Progressive Free Fall

After the first introductory jump, students wishing to progress to solo and more advanced skydiving go through a series of several more jumps. This “P.F.F.” course consists of several “Levels”.
Level 1:

The First Jump described in the previous page is normally done from 8000 feet with a freefall of 25 seconds. The chute is activated by one of the instructors. At Grand Bend, Level 1 is normally done as your second jump. The exit altitude is 10,500 feet which permits 40 seconds of freefall. You’ll be able to make corrections to your body position as indicated by the instructors; you’ll have time to practise the coordinated movements to activate your parachute. When the “opening altitude” of 4000′ is reached, you’ll activate your parachute. The descent and landing are similar to the First Jump, with steering instructions provided by radio.

Levels 2-5:

On these four skydives you usually only need to have one instructor. You’ll learn how to “fly” your body in freefall and will practise the basic mechanics of doing controlled turns and even try a backloop! Your performance can be video’d for feedback and fault correction. You’ll be exiting at 10,500 feet or higher and activating the chute at about 3500′ so the freefall will be about 45 seconds. Again, you’ll have a radio for steering assistance but you will start learning to steer and land on your own.


Finally – skydiving on your own, usually by about your seventh jump. You’ll need some supervision from instructors and coaches as you learn new techniques, but many of your next few jumps will be solo freefalls as you practise the skills you’ve learned during the P.F.F. course. After a few more jumps you’ll have qualified for your first of several “licences” which are recognized world-wide as evidence of your proficiency in the sport.

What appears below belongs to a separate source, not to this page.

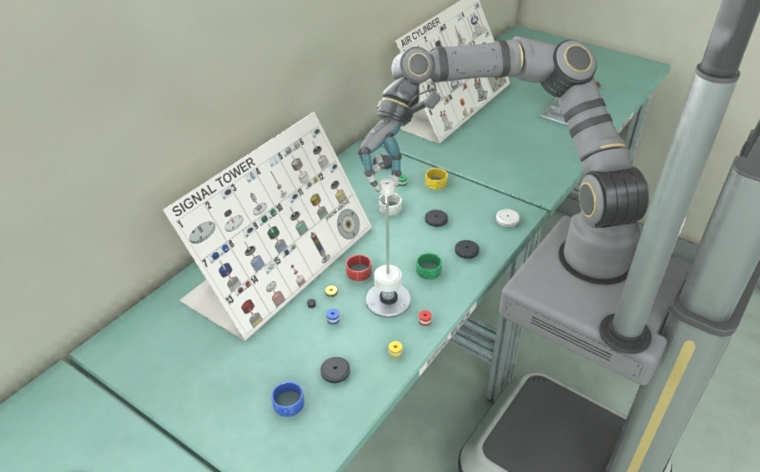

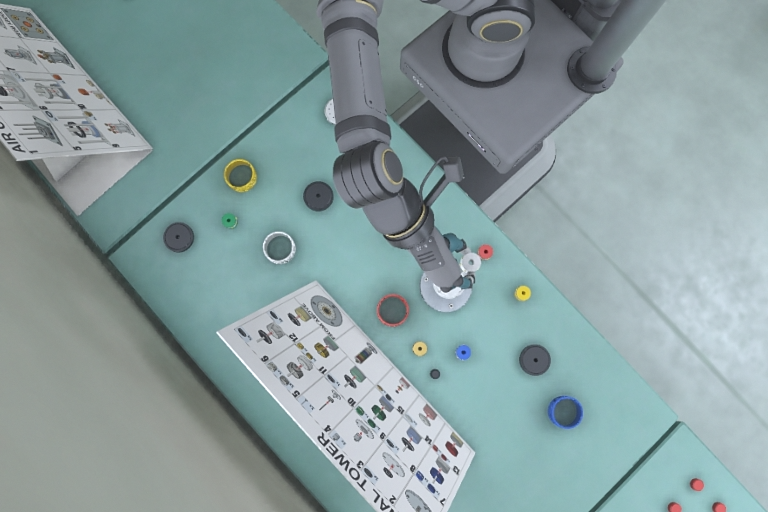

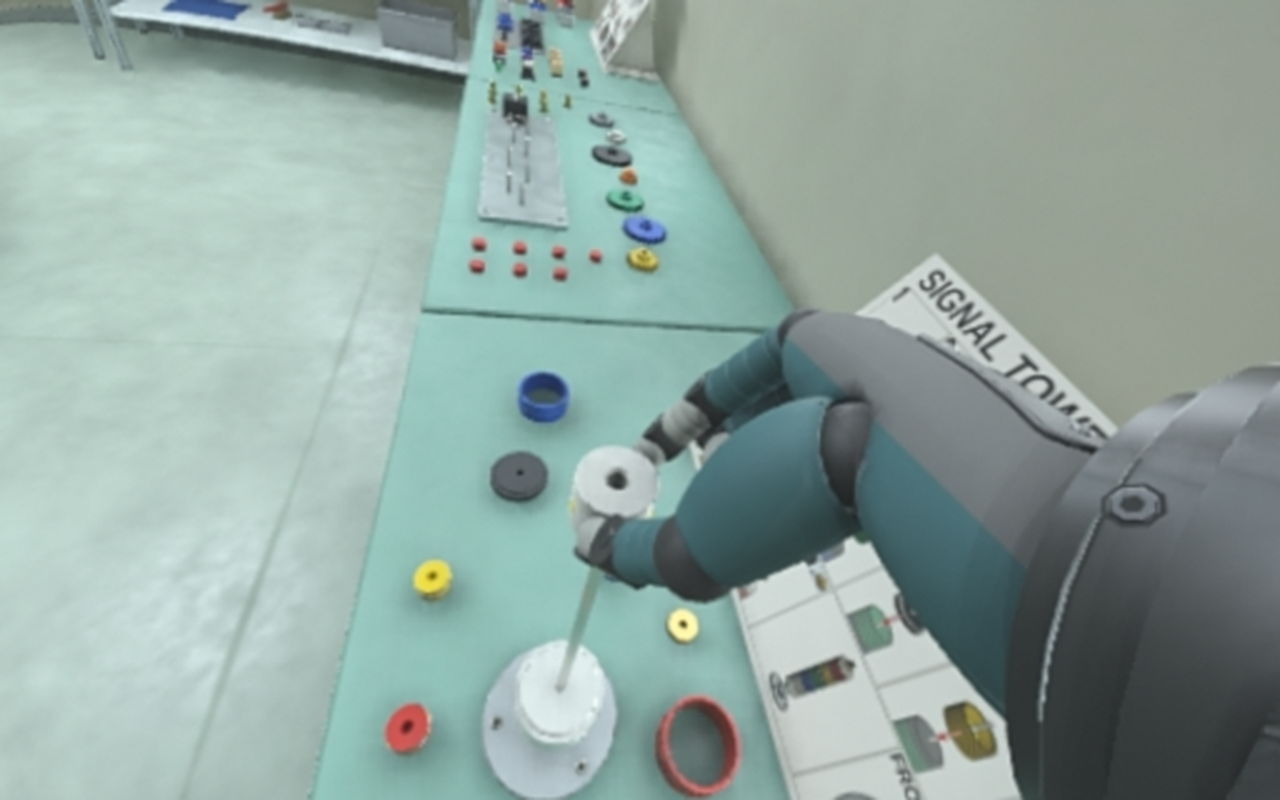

Most people gradually purchase items of their own equipment, usually starting with an altimeter, a jumpsuit, goggles and/or a helmet. The rental fee will be less if you use some of your own equipment and lower still when you learn to pack the main parachute. The next big “jump”, so to speak in jump prices comes when you buy your own parachute equipment. We encourage you to do so if you plan to keep jumping and we’ll help you find an appropriate set of gear. Most people start out buying used equipment (there’s nothing wrong with a “used” parachute!) and then eventually invest in new gear after a year or two in the sport. Expect to pay at least $3000 for a complete set of used equipment and as much as $7000 for all-new gear.